Наконец я уснул. И в тот же миг мою голову наполнили сны. Я наблюдал жестокие баталии и странные видения. Ощущал все, что происходило с моим двойником. Только бодрствуя, я мог удерживать его вне моего разума, но и тогда это удавалось с трудом. Я понятия не имел, чем он занимался, знал лишь, что он вернулся в Имррир и попал под землю. Запах рептилий…

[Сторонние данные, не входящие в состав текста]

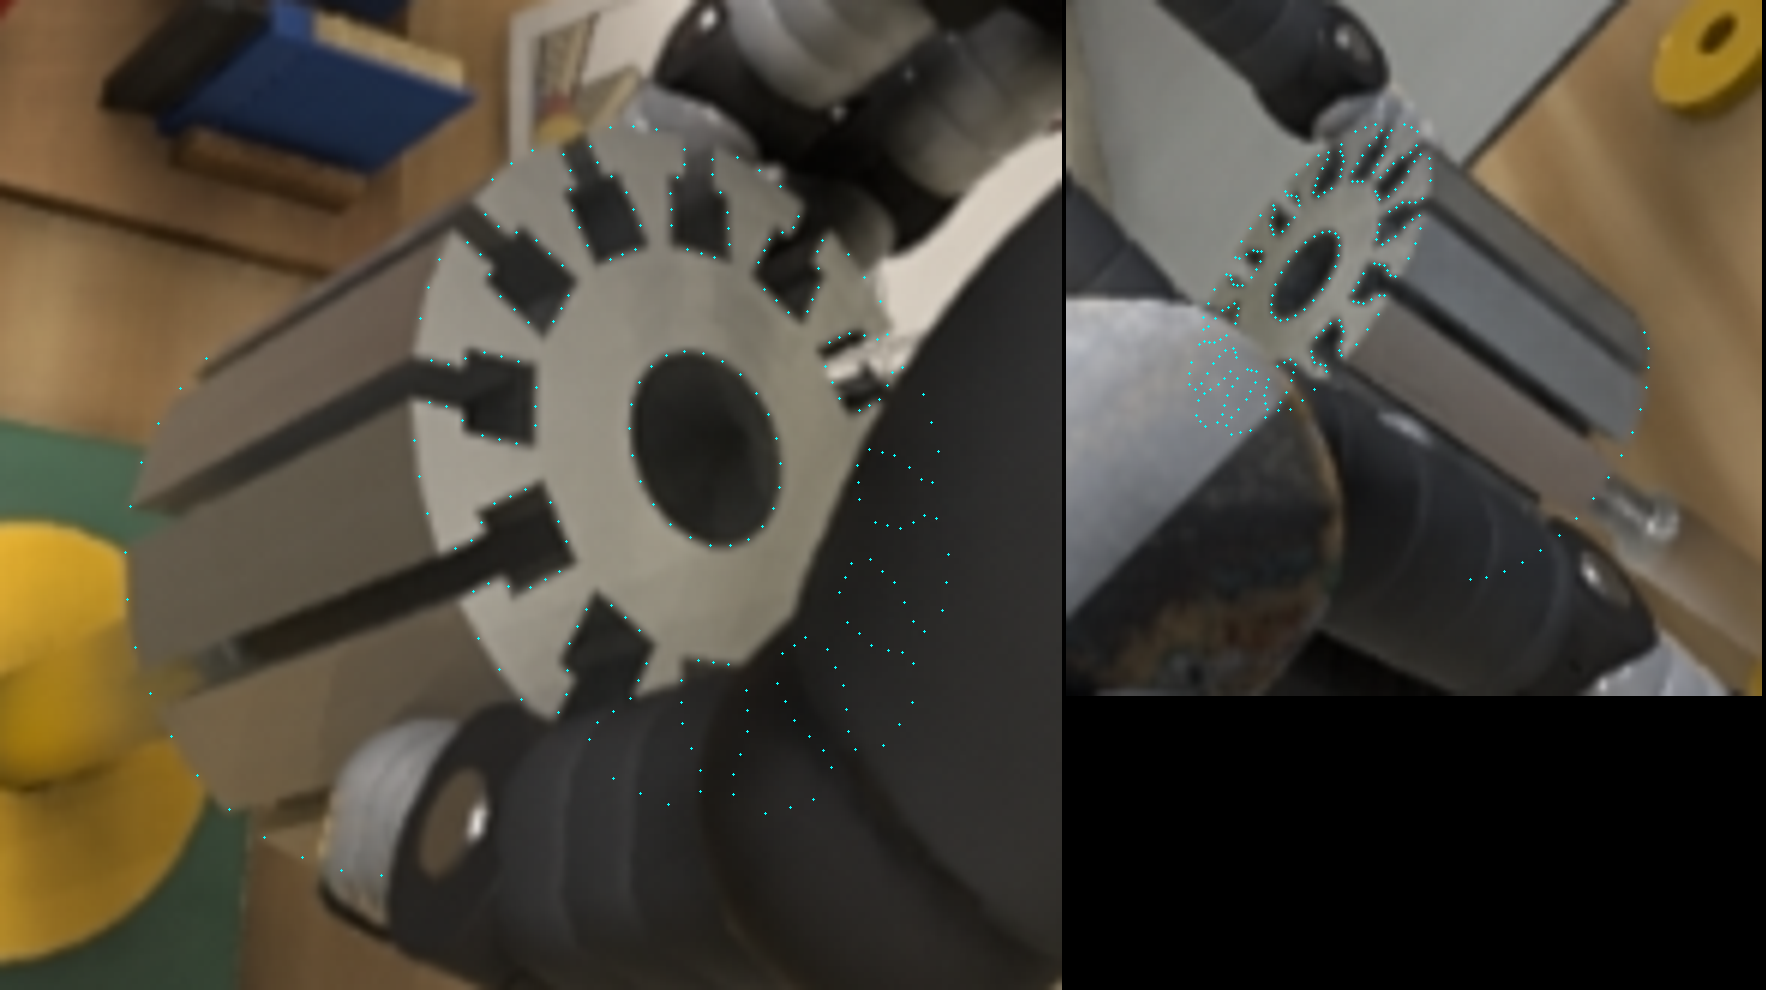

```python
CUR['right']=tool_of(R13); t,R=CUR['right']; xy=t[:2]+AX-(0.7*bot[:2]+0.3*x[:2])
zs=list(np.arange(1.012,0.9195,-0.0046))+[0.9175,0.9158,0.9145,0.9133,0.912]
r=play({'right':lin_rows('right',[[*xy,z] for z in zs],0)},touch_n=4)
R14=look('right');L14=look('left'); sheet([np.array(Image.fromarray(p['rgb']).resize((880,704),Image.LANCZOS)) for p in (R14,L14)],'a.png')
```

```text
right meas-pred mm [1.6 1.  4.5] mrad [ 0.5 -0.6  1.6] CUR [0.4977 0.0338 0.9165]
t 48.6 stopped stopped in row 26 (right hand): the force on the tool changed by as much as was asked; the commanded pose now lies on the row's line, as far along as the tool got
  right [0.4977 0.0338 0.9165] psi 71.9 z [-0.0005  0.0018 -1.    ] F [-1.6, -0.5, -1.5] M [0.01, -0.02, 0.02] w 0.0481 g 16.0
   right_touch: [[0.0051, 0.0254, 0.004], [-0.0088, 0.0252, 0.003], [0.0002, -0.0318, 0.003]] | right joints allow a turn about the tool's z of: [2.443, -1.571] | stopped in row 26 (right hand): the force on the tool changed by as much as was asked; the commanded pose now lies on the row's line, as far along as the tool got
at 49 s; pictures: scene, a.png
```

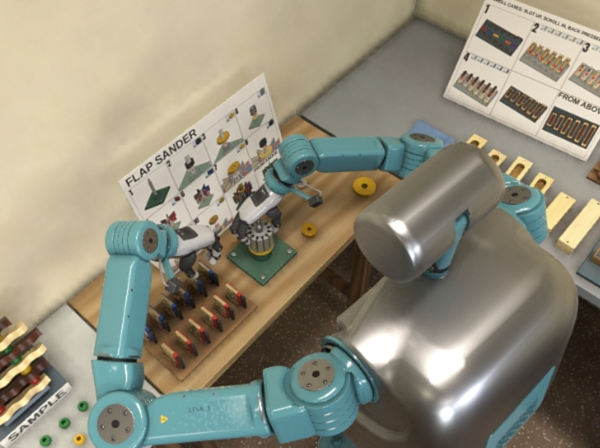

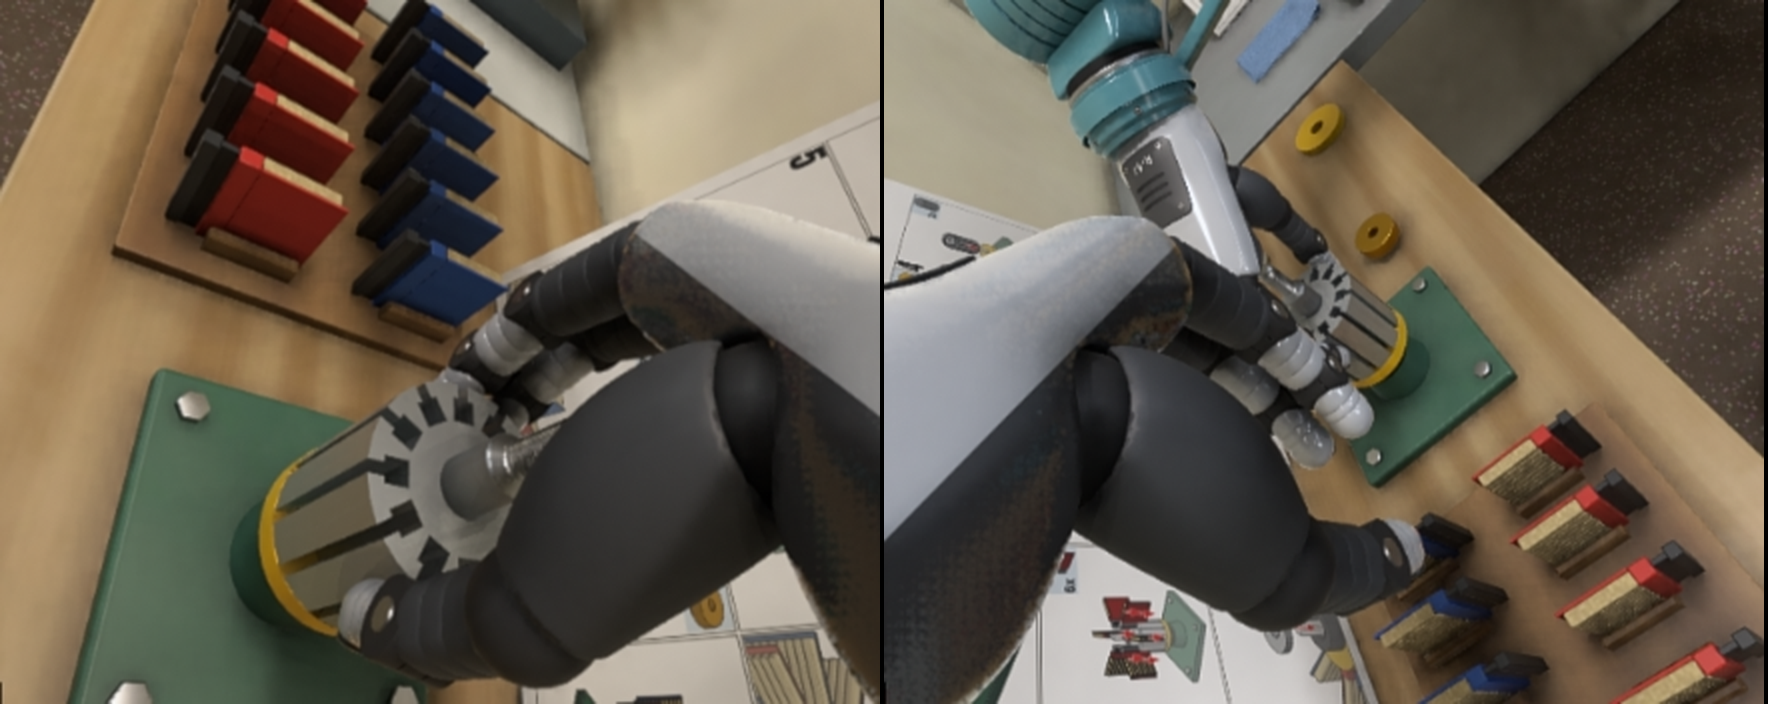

Проснувшись, я продолжил читать газеты. Чем больше я читал, тем больше вопросов у меня возникало. Я не мог поверить, что Гитлер пришел к власти так легко и народ не возмутился. Хотя, разумеется, из-за мощного потока лжи, изливаемого газетами, многие порядочные люди перестали понимать, как они могут бросить вызов нацистскому засилью. В любом случае, мне пришлось самому складывать общую картину. Многие вопросы так и остались неотвеченными.
Ответы на них я узнал со временем, когда мы добрались до квартиры Лобковица в Гензау. Почти неделю мы перемещались лишь ночами, избегали даже лесных троп, не говоря уж о больших дорогах. Я радовался, что спать приходилось днем. Так меня гораздо меньше мучали сны. Прочитанными газетами я оборачивал Равенбранд. Наше оружие едва ли подходило для того, чтобы бросить вызов Третьему рейху со всем его арсеналом.
Повсюду мы видели признаки того, что страна ведет войну. Товарные поезда с амуницией, оружием, солдатами. Грузовой конвой. Эскадрильи бомбардировщиков. Визжащие истребители. Огромные колонны солдат. Иногда нам попадалось и нечто более зловещее. Грузовики для перевозки скота, полные плачущих людей. Мы понятия не имели, в каких чудовищных масштабах Гитлер уничтожал свой собственный народ и граждан завоеванных стран Европы.